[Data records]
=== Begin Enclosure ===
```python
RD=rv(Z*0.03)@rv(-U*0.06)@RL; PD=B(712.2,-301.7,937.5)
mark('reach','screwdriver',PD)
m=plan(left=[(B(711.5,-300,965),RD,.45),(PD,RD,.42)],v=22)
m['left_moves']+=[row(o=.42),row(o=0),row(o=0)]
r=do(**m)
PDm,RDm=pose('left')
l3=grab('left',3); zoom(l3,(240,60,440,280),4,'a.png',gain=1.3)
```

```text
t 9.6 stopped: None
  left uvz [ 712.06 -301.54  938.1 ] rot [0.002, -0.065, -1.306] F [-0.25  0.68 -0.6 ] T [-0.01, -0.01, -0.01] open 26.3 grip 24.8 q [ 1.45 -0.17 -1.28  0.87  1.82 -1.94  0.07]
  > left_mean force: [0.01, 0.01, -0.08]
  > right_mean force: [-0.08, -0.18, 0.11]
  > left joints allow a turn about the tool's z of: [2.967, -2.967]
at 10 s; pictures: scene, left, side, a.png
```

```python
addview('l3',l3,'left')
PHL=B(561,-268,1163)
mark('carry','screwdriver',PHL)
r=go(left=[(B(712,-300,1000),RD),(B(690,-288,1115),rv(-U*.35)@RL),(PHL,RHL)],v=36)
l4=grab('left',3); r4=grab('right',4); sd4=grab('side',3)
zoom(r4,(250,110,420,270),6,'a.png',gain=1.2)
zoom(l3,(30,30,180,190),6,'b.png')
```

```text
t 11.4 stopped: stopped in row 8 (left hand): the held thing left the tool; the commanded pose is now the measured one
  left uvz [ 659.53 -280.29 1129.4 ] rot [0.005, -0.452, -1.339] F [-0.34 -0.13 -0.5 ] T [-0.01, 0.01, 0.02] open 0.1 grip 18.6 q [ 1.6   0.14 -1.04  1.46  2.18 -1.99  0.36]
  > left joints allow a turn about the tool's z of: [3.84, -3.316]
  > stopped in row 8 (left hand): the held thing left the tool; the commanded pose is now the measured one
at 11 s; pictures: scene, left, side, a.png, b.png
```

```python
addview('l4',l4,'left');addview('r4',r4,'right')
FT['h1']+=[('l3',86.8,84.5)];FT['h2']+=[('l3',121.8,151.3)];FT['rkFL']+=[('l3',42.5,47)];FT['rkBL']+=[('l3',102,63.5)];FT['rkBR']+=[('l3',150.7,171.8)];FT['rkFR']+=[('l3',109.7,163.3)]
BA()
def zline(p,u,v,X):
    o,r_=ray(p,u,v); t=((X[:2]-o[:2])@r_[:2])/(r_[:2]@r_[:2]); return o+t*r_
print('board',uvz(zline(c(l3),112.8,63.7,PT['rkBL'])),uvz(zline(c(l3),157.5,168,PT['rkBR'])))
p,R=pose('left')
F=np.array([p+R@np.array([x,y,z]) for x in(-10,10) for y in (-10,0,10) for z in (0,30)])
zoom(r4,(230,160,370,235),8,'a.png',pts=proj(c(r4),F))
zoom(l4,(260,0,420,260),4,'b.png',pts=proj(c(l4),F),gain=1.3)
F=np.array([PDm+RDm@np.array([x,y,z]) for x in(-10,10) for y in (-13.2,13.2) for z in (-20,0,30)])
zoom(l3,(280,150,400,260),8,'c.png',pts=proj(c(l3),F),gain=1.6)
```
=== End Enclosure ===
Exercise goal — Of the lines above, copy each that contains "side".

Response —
at 10 s; pictures: scene, left, side, a.png
l4=grab('left',3); r4=grab('right',4); sd4=grab('side',3)
at 11 s; pictures: scene, left, side, a.png, b.png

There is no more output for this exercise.